家の東南の角に、レモンの鉢植えを置いていました。そこに納豆菌培養液と、乳酸菌培養液をかけていました。
鉢を持ち上げた瞬間、ザザザーッと土が崩れて、地面にポッカリと穴が開きました。
鉢底から出た排水が下の土に染み込んで、その部分の土壌改良が進みすぎたのだと思っています。
工務店の方に見ていただいて、基礎に影響はなく、石や土で埋めれば大丈夫とのことでした。ひと安心しましたが、土を変える力をいちばん実感したのは、このときでした。
植物は元気に育ちました。でも、それよりこちらのほうが、はっきり分かりました。

効くかどうかは分からないと書きましたが、土が変わることだけは本当でした。まさか穴が開くとは。
動画では「家の基礎から2mは離してかけてください」と注意されていました。鉢植えにかけていたので、その注意が自分のこととして結びついていませんでした。
くわしくは、こちらに書いています。→庭に穴が開いていた!原因と対処した内容を記録します
そのほかに気をつけていること
- 水道水のカルキは必ず抜く
- 原液のまま使わない
- 腐敗臭がする場合は廃棄する
- 家屋基礎付近には大量にまかない(1〜2m離す)。鉢植えに使うときも、置き場所に気をつける
- 病気や虫が出ているときの対処には使わない。そこは登録のある薬の役目です

腐敗臭がしたときは、迷わず捨てます。もったいないけど、また作れますから。
まとめ
- 納豆菌培養液は、納豆・砂糖・豆乳・水で作れる発酵液
- 農薬ではない。

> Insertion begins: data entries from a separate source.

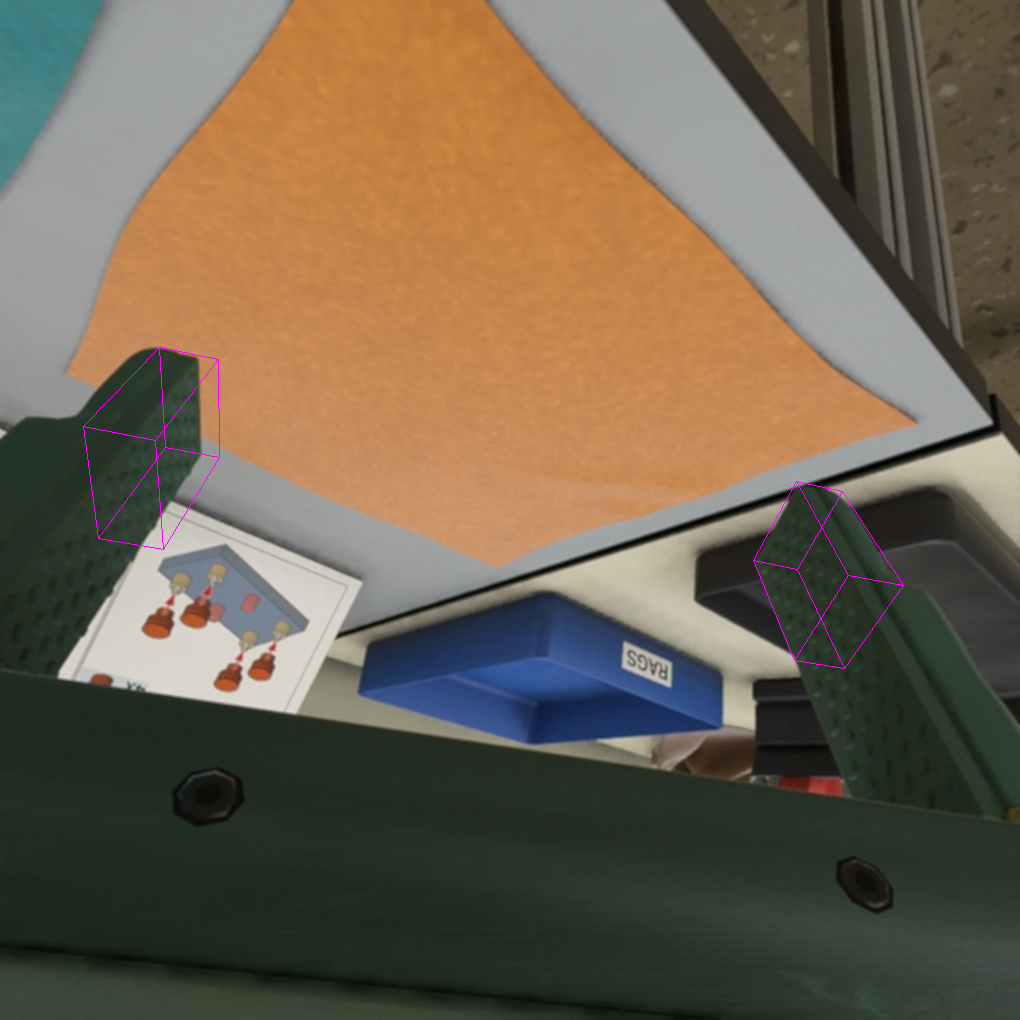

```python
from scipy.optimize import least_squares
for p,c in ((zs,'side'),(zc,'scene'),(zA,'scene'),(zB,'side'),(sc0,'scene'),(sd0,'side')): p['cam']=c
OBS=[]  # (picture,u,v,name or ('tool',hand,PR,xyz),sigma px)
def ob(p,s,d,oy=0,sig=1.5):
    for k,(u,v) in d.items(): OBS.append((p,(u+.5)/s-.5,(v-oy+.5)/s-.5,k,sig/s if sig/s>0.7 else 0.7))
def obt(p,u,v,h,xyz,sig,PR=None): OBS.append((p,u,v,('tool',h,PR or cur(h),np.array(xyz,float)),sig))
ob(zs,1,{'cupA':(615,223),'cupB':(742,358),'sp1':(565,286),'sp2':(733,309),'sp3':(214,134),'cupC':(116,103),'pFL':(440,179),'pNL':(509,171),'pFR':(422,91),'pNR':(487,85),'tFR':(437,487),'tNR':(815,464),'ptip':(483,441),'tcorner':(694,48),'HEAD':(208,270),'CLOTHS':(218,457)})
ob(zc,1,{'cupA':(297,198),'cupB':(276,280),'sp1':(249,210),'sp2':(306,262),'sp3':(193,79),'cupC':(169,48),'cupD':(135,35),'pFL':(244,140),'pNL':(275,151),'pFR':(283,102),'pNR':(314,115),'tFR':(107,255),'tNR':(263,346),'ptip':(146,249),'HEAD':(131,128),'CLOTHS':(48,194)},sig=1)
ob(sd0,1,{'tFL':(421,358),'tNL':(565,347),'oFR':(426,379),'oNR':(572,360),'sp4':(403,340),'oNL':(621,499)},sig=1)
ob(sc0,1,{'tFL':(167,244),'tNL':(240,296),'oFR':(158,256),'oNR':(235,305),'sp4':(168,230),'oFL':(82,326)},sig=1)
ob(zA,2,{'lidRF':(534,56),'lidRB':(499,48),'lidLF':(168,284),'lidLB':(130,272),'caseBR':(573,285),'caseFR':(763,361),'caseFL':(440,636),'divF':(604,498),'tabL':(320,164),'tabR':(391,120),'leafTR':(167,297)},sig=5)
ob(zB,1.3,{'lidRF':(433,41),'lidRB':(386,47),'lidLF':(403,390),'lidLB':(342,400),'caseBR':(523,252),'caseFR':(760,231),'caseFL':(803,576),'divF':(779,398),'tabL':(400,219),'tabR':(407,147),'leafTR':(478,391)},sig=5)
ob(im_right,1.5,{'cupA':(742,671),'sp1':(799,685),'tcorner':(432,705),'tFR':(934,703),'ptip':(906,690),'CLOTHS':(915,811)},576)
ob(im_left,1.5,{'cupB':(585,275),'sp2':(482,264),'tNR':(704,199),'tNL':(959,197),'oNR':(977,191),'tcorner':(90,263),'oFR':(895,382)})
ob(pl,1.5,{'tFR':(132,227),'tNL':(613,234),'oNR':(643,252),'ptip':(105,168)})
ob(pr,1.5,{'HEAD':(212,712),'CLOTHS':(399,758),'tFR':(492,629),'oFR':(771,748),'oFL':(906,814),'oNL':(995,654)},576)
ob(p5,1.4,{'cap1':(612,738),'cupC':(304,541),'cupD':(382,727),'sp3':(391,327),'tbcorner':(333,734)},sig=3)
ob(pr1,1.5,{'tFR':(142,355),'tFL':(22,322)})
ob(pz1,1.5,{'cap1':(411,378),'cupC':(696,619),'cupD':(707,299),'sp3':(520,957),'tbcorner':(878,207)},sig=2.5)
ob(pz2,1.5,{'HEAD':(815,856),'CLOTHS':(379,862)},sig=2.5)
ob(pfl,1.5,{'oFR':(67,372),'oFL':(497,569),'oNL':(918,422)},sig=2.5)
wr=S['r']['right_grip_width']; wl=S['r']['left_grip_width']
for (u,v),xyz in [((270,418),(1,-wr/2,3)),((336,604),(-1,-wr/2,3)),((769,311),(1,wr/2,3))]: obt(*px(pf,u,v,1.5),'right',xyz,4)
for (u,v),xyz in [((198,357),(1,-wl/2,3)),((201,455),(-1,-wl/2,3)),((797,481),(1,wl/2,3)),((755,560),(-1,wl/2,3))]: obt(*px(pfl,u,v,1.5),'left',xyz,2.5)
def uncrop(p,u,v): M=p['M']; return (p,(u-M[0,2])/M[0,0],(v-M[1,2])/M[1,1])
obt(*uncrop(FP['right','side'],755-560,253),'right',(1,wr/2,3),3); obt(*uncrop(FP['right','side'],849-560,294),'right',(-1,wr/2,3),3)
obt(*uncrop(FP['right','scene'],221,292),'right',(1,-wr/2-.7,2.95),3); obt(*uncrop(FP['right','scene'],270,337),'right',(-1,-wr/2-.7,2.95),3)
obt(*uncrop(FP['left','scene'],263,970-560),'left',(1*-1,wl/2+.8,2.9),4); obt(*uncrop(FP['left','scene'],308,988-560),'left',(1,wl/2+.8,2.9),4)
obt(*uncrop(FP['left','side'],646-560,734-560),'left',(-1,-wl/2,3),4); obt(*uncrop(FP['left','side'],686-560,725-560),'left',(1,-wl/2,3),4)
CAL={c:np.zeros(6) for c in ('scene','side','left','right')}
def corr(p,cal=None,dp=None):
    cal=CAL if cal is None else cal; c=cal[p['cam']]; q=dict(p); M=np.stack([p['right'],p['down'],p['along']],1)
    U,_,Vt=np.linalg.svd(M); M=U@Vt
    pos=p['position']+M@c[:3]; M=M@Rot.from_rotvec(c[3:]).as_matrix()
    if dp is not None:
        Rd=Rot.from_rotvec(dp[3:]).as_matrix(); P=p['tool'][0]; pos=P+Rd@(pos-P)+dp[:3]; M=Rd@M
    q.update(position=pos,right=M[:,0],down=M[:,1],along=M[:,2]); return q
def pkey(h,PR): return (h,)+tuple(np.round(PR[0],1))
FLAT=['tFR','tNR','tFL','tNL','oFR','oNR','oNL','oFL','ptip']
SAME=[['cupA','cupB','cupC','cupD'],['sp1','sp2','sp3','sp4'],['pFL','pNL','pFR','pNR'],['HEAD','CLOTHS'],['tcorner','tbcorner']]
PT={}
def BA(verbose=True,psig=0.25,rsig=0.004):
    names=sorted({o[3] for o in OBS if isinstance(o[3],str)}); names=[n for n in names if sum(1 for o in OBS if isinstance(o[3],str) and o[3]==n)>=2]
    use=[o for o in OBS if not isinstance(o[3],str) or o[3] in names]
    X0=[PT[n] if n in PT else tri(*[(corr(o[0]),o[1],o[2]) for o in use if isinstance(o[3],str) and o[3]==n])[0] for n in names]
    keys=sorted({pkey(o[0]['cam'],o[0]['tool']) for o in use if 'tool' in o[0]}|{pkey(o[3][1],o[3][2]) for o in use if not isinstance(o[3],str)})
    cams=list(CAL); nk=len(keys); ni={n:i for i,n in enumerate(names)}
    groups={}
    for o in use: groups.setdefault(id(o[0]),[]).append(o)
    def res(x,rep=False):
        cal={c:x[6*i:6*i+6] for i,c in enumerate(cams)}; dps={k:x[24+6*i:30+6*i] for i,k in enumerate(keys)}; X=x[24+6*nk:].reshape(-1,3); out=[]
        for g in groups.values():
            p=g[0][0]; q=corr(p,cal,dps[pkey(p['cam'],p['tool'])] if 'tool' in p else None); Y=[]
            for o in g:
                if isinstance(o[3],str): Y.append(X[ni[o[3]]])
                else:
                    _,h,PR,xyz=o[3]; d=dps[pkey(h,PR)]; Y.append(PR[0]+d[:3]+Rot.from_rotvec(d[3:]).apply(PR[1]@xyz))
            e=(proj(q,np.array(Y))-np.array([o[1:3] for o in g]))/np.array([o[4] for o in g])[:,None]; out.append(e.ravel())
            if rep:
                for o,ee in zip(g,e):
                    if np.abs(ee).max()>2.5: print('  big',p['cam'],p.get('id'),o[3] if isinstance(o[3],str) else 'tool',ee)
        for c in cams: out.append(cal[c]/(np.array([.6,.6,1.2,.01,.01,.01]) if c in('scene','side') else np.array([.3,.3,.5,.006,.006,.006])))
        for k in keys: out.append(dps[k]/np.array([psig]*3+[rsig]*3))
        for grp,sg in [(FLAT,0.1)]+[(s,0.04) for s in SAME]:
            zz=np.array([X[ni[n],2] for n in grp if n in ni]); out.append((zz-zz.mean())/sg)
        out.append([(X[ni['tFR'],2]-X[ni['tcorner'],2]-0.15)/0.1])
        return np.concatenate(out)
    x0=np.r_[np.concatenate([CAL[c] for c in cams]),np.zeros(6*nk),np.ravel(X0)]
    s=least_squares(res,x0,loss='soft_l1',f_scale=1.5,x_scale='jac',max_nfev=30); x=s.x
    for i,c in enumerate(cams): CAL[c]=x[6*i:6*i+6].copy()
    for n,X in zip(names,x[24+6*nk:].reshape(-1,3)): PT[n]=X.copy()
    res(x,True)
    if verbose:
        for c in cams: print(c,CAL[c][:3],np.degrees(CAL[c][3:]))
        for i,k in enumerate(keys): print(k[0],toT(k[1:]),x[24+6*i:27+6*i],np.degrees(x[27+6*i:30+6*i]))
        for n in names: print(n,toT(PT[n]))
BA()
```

国が防除に認めている資材にも入っていない
- わたしが期待しているのは、土がふかふかになること、微生物がにぎやかになること、においとカビ対策
- 土壌散布は100〜300倍、葉面散布は1,000倍
- 継ぎ足せば2〜3回使える
- 土を変える力は本当にある。家の基礎の近くや、鉢植えの置き場所には気をつける
- 病気や虫が出たときの対処には使わない
納豆が苦手なわたしでも、作ることはできました。台所にあるもので始められるので、興味があれば試してみてください。